Contested cases take 6 to 12 months on average, and high-conflict cases involving custody disputes or complex property can extend 18 to 24 months. The process includes temporary orders hearings within 14 to 30 days, mandatory mediation in most counties, discovery exchanges, and either a final decree by agreement or a trial before a judge (jury trials are available for some issues under § 6.703). Counties like Harris, Dallas, Travis, and Bexar use e-filing through efile.txcourts.gov, while smaller counties may still accept paper filings. All Texas divorce decrees must be signed by a district judge and entered in the court's minutes to become effective.
Costs of Same-Sex Divorce in Texas
The total cost of a same-sex divorce in Texas ranges from $300 for a pro se uncontested filing to $30,000 or more for a contested case with custody and property disputes. Filing fees run $250 to $350 depending on county, service of process costs $75 to $150 through a constable or private process server, and mediation ranges from $300 to $800 per party. Attorney fees drive the majority of costs: Texas family law attorneys charge $250 to $500 per hour in urban markets and $150 to $300 per hour in smaller counties.
| Divorce Type | Estimated Cost Range | Typical Timeline |
|---|---|---|
| Uncontested, pro se | $300-$500 | 61-90 days |
| Uncontested with attorney | $1,500-$3,500 | 60-120 days |
| Contested, no children | $7,500-$15,000 | 6-9 months |
| Contested with custody | $15,000-$30,000 | 9-18 months |
| High-conflict with experts | $30,000-$100,000+ | 12-24 months |
Texas does not award attorney fees automatically, but courts may order one spouse to pay the other's reasonable fees under Tex. Fam. Code § 6.708 when there is a significant income disparity. Low-income filers can request a fee waiver by filing a Statement of Inability to Afford Payment of Court Costs, which must be approved by the judge.

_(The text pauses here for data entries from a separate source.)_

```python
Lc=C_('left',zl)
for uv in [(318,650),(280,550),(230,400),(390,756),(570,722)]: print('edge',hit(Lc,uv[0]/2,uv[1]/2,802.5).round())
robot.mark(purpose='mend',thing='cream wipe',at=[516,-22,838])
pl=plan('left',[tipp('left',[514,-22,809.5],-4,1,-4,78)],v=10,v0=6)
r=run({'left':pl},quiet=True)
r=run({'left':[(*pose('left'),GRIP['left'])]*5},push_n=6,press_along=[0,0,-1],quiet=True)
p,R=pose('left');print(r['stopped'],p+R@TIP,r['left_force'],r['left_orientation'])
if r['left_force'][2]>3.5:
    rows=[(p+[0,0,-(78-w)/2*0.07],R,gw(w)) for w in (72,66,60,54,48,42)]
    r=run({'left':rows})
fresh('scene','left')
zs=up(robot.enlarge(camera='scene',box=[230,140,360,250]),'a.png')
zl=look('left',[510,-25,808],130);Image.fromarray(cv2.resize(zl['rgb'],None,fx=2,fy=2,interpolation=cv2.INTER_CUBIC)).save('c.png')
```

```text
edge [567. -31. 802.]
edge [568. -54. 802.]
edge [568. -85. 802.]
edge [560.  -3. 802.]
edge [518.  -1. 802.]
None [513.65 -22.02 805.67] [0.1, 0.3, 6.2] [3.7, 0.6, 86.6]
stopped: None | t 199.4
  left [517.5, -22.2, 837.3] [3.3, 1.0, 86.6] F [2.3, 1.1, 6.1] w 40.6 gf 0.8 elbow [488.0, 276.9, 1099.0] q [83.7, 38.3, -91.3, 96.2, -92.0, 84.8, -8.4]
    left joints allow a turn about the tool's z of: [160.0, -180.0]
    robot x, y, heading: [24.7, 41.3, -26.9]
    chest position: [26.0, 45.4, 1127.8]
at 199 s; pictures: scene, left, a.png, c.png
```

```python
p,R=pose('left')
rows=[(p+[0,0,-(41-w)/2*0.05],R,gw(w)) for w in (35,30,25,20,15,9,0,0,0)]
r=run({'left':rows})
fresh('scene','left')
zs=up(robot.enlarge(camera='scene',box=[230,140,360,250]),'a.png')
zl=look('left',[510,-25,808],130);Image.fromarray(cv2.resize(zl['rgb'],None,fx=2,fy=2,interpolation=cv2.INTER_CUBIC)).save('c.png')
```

Spousal Maintenance (Alimony) in Texas
Texas has the most restrictive spousal maintenance statute in the United States, codified at Tex. Fam. Code § 8.051 through § 8.055. A spouse qualifies for court-ordered maintenance only if the marriage lasted at least 10 years and the requesting spouse lacks sufficient property and cannot earn enough to provide for minimum reasonable needs, or if there was family violence within the 2 years preceding filing, or if the requesting spouse has a disability or cares for a disabled child. Maintenance caps at the lesser of $5,000 per month or 20% of the obligor's gross monthly income under § 8.055.
Duration limits under § 8.054 restrict maintenance to 5 years for marriages of 10 to 20 years, 7 years for marriages of 20 to 30 years, and 10 years for marriages of 30+ years. Same-sex couples whose legal marriage began in 2015 have not yet reached the 10-year threshold required for post-divorce maintenance based on length of marriage alone, unless they married earlier in another jurisdiction. Contractual alimony, negotiated between the parties in a settlement agreement, has no statutory cap and is enforceable as a contract, making it the more common vehicle in Texas same-sex divorces when one spouse needs ongoing support.